Through the Door on Your Knees
R.N. Hogan tells a story that while one of Noah’s sons was out, he saw a giraffe. Coming home, at the time when the ark was being completed, he said, “Father, we have made a terrible mistake in building the ark.” The father said, “How is that my son?” The son said, “Why, you know that we are to take in two of every kind of beast, and I saw in the mountains some beasts with heads twenty to thirty feet high. Now they can never get into the ark through that low door, so we will have to alter it.” Noah said, “My son, I made that door just as God directed, and it will remain as it is. It will be right.” The son said, “Never, father. This beast I saw can never get through that door.” The father said, “Well, son, we will wait on God and see.” When the giraffes walked up to the door, Noah and his sons watched them with keen interest. The giraffes halted and looked—looked into the ark and looked at the howling storms and raging waters outside. Then the leader, by degrees, lowered his head and got on his knees, and crawled in, and the other followed.

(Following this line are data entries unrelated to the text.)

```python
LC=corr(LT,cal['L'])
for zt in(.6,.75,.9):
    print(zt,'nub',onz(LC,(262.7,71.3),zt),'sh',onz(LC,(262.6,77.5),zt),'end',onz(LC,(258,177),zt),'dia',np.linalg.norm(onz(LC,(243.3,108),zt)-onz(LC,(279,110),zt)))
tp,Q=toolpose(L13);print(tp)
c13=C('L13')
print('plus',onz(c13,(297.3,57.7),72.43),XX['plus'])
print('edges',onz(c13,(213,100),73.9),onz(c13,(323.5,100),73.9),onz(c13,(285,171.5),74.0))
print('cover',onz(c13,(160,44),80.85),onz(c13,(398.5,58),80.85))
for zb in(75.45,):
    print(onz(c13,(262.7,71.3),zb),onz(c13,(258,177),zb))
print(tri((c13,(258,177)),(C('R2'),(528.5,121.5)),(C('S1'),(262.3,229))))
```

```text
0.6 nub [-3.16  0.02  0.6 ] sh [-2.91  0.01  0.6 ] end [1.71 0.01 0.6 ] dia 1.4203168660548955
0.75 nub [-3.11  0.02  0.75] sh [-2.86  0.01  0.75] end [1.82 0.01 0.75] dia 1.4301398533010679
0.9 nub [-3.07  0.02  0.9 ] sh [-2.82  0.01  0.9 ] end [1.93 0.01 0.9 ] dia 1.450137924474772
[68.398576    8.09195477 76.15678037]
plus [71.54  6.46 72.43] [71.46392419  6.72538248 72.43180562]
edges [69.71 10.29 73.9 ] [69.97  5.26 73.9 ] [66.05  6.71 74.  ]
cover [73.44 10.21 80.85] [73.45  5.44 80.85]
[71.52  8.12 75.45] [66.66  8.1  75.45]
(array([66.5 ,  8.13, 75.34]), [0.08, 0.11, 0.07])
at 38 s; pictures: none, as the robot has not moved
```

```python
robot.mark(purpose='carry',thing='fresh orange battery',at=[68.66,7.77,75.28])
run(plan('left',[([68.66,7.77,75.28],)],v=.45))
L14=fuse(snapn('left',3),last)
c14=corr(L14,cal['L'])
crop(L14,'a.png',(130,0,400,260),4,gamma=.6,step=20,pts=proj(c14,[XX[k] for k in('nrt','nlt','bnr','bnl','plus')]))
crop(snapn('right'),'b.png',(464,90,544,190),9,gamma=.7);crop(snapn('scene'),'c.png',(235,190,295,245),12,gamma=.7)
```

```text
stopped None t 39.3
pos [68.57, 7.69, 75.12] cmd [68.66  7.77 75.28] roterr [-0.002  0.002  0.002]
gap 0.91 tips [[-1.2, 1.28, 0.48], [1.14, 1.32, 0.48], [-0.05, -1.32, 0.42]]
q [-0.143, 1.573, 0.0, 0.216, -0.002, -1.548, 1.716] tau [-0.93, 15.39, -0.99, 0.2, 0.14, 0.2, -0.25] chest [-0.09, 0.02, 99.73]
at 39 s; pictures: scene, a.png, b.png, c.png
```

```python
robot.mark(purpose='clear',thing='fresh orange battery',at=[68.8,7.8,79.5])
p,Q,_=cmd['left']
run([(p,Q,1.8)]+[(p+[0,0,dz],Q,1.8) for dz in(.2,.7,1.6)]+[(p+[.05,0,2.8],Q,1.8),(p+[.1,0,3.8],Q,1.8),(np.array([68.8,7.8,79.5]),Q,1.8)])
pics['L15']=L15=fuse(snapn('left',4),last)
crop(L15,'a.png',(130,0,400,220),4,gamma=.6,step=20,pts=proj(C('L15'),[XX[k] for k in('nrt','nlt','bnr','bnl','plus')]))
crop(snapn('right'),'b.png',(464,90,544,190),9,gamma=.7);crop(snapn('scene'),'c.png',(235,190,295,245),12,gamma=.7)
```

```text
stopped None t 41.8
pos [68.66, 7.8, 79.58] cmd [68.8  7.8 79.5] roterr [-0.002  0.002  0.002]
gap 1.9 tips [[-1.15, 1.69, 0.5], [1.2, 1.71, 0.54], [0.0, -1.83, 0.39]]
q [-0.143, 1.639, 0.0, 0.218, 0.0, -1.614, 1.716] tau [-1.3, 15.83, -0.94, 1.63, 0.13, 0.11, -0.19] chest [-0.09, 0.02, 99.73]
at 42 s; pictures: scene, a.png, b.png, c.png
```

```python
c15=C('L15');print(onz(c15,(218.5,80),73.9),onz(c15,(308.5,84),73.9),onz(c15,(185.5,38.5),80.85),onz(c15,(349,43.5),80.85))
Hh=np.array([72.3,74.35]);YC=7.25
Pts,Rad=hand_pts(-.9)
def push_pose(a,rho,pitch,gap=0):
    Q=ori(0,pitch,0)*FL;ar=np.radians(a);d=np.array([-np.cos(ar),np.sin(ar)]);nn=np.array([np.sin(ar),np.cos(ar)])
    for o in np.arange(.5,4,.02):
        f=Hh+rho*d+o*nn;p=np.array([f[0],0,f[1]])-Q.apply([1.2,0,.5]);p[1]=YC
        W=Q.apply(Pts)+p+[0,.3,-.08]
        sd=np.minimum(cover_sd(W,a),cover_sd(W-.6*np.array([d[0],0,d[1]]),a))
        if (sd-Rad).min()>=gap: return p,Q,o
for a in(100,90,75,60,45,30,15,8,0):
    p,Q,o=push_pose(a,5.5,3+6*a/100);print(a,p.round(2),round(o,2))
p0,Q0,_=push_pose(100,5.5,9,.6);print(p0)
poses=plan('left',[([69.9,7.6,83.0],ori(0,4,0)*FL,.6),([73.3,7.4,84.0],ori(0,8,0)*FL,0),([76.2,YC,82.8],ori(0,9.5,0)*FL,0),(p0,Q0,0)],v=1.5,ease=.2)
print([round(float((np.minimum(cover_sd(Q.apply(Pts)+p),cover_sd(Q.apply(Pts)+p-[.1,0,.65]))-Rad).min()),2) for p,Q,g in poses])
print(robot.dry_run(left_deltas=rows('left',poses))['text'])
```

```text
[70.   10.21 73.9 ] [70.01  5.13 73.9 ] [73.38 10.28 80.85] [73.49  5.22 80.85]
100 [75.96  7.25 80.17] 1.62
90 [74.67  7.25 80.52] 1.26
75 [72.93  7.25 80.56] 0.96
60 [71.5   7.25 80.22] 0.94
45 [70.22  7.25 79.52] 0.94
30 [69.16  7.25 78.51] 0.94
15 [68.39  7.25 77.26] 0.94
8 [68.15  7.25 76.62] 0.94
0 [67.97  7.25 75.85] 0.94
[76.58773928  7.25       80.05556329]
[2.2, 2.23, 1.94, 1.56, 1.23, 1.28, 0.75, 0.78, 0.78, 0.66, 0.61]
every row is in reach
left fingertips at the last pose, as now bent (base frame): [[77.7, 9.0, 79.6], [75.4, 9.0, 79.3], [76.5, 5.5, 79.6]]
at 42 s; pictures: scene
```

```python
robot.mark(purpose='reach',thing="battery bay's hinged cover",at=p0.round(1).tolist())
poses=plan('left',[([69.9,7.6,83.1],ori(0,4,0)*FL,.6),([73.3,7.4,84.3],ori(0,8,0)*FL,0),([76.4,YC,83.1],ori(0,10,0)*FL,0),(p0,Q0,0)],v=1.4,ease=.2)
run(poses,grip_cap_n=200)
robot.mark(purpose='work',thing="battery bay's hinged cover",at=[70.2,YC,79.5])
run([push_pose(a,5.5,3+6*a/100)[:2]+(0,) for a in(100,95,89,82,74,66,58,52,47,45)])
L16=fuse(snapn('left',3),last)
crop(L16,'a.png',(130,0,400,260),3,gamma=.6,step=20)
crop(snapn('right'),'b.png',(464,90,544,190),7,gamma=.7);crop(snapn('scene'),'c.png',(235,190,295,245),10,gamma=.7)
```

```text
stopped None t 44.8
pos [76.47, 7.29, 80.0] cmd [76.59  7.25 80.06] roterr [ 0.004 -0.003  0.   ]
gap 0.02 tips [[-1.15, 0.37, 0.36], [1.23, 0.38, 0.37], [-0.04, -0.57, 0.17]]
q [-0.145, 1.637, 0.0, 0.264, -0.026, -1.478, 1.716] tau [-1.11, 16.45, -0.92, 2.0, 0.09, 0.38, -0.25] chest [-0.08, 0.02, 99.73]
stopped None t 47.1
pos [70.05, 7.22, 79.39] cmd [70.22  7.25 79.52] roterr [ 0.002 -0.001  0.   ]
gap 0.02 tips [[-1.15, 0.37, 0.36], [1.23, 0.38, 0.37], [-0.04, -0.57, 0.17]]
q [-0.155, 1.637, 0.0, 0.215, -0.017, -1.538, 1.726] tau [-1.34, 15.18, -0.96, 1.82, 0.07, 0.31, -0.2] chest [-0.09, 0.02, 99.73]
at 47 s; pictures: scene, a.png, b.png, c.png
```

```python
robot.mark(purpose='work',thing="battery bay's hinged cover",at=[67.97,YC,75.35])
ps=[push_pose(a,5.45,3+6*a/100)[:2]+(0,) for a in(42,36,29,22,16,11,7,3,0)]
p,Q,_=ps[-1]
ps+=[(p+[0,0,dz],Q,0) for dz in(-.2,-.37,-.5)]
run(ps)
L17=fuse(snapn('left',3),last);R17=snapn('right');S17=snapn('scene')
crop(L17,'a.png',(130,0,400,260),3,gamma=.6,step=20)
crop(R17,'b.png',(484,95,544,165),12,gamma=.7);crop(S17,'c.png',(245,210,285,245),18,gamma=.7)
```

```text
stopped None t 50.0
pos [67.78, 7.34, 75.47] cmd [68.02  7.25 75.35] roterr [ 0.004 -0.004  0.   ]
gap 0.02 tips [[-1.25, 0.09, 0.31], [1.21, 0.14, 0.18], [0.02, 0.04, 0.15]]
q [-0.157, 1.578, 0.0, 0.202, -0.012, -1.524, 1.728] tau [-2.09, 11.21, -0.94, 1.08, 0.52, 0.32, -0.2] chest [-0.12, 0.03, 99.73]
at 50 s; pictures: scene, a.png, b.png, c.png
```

Hogan’s parable illustrates the importance of humility. God has revealed conditions for salvation. We must believe (John 8:24), repent (Acts 17:30), confess (Matt. 10:32-33), and be baptized to be saved (Mark 16:16; 1 Pet. 3:21). After conversion, we must continue to walk in the light to enjoy the continual cleansing of Christ’s blood (1 John 1:7). These may not be the conditions we would have made if we were in God’s shoes. They may conflict with the plan we heard growing up. But if we want to go to heaven, we must obey God’s commandments (Heb. 5:9).
God’s door to salvation may seem a little low for our tastes. Only those who are willing to get on their knees will be able to enter through it and be saved. Remember, “God opposes the proud but give grace to the humble” (1 Pet. 5:5).